Friday, May 11, 2007

Day 6, 11 May – Alsace

Not surprisingly by now, we awoke to very iffy weather. We had planned to drive down into Alsace, following at least the northern half of the Tour #20 in the aforementioned France’s driving tours book, and we wouldn’t let any crappy weather deter us. Our ultimate goal was to sample some of the charm of the Alsatian “Route des Vins.”

Once out of Strasbourg, we picked up the tour in Rosheim, historical home of the Bugatti automobile maker. Apparently, it is a bit of a pilgrimage site for Bugatti owners, and I was able to see one of the rarest of modern super cars; the Bugatti Veyron. I reckon he was on one of those pilgrimages. Our first main stop of the day was an old convent-turned-hotel called Mont St. Odile. It sits at the top of a hill in the eastern edge of the Vosges mountains, and has spectacular views from all sides. At that height (about 1000 meters above sea level), the wind was howling and the temperatures were a brisk 48 degrees.


After Angela reached her personal “freezing point,” we headed back onto the route towards the castle of Haute Konigsbourg. This place was impressive. The site dates back to the 12th century, although the current fortress is much newer. The self-guided tour led through all the usual rooms in a castle; the armory, the great hall, the king’s chambers, etc.
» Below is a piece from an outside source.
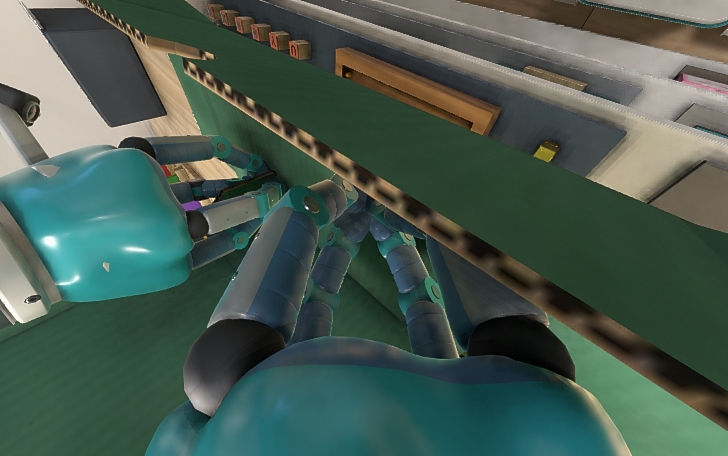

The drives through the mountains were amazing, and when we finally emerged from the forest and onto the eastern slope of the mountain range, it was a sea of vineyards; like Napa Valley, but much bigger. We stopped at the first vineyard we found that offered “Degustation et Vente,” “Domaine Ferdinand Engel,” and had our first tasting of the day. We tried a Pinot Grigio, a Gewurtztraminer, and a Pinot Noir. Not “feeling” any of them, we headed on down the road to the small Medieval town of Ribeauville.


Ribeauville was exactly what we were hoping to find; small, intimate, charming. Its only negative was that the city center was not pedestrian-only; so we had to constantly dodge cars coming up and down the “Grand Rue.” The town was filled with small bakeries, butcher shops, pastry shops. After about two hours or so of exploring, we headed down the road to the other “postcard” town in the area, Riquewihr.

Riquewihr is larger than Ribeauville, but no less charming. The oldest part of town is walled, and generally pedestrian-only, so that alone tipped the scales in favor of it over Ribeauville. The various area vintners had a much larger presence here than in Ribeauville, too. I am not generally a white wine person, but the Pinot Blanc that we tried was very tasty; dry but fresh. We wound up buying two bottles of white: one Pinot Blanc, and one Gewurtztraminer, from one of the local vineyards.


Since tomorrow is a “getaway day” for us, we headed back to the hotel via the highway. We had a lovely dinner in the hotel restaurant and I’m writing this and dumping our photos from full memory cards.


Tomorrow, we leave France and head into the Eifel region. I think we will go through Trier, the oldest city in Germany and home to the oldest church in Europe, on the way to our next hotel in the small town of Auderath.